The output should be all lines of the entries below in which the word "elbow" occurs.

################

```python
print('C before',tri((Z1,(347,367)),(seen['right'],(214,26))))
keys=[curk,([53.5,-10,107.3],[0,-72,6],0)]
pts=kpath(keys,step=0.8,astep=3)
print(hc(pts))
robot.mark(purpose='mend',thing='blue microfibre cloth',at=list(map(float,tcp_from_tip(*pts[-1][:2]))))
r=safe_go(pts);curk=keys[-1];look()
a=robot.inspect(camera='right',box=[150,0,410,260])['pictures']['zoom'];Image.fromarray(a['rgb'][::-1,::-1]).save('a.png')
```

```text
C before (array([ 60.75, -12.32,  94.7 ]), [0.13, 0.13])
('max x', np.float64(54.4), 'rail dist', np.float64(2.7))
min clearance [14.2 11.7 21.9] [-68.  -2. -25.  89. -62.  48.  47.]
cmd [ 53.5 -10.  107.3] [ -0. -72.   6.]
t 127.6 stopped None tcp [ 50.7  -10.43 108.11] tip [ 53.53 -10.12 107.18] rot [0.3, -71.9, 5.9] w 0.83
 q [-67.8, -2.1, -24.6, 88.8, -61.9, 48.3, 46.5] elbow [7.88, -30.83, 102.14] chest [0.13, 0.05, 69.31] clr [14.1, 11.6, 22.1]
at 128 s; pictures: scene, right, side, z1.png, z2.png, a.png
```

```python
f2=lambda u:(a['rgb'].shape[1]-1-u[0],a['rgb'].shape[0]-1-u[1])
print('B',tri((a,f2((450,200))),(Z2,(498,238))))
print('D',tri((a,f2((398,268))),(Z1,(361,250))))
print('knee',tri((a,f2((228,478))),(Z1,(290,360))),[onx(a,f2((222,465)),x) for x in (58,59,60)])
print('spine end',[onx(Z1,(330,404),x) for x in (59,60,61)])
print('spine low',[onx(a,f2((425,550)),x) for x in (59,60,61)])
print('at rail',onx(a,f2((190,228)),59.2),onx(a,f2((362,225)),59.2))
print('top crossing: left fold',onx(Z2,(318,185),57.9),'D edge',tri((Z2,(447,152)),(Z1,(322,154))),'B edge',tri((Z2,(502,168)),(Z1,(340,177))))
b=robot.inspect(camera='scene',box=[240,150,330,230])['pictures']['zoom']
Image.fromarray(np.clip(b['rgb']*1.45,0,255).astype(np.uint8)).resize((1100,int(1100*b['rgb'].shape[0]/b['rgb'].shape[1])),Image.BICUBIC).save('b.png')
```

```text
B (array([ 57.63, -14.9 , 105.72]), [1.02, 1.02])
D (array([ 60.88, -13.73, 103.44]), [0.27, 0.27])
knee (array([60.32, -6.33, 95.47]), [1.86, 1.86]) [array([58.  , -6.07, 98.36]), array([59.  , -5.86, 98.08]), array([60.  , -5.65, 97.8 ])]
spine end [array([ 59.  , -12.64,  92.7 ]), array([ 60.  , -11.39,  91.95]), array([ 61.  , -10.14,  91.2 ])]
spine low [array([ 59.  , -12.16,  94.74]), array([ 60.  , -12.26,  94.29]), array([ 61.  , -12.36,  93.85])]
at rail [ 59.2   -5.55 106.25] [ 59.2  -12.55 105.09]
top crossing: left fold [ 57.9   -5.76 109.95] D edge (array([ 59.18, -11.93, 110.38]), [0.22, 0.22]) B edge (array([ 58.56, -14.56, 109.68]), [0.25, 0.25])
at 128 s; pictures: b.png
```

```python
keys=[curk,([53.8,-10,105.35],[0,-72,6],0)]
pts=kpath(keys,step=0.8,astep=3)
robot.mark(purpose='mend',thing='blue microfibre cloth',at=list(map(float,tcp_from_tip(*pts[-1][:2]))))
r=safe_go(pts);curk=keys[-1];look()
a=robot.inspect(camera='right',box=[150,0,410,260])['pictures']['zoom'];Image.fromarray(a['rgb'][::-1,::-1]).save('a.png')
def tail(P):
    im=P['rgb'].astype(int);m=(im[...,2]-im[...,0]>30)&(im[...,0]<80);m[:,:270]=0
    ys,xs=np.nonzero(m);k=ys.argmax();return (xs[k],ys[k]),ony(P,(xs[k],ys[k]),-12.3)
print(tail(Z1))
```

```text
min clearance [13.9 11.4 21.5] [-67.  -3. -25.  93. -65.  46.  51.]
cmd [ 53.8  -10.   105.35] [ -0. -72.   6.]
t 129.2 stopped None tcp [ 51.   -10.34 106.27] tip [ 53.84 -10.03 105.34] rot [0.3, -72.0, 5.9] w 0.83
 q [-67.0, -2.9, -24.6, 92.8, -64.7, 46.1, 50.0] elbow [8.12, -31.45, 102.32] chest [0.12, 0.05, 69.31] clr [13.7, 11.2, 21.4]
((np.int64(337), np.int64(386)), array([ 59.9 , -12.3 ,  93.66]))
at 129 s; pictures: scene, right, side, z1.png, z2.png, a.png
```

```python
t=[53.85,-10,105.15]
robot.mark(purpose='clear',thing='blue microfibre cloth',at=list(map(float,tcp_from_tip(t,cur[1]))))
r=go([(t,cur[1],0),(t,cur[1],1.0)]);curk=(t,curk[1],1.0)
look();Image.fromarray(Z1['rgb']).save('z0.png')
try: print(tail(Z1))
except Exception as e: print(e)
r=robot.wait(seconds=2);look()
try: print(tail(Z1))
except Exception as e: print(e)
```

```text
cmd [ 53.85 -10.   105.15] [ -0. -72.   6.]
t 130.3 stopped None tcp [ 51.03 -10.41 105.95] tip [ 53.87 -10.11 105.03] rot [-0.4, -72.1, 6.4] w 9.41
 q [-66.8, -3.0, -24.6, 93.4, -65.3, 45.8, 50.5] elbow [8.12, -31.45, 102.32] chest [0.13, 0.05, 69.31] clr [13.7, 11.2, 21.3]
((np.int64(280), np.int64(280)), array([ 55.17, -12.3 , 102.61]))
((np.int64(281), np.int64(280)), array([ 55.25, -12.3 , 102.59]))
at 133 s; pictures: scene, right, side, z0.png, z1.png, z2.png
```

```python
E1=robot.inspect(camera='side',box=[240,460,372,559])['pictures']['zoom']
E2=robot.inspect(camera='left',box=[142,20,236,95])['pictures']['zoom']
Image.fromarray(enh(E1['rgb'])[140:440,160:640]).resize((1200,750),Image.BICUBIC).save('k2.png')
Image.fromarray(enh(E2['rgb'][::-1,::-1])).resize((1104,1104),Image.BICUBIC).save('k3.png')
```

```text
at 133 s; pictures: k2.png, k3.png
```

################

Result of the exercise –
 q [-67.8, -2.1, -24.6, 88.8, -61.9, 48.3, 46.5] elbow [7.88, -30.83, 102.14] chest [0.13, 0.05, 69.31] clr [14.1, 11.6, 22.1]
 q [-67.0, -2.9, -24.6, 92.8, -64.7, 46.1, 50.0] elbow [8.12, -31.45, 102.32] chest [0.12, 0.05, 69.31] clr [13.7, 11.2, 21.4]
 q [-66.8, -3.0, -24.6, 93.4, -65.3, 45.8, 50.5] elbow [8.12, -31.45, 102.32] chest [0.13, 0.05, 69.31] clr [13.7, 11.2, 21.3]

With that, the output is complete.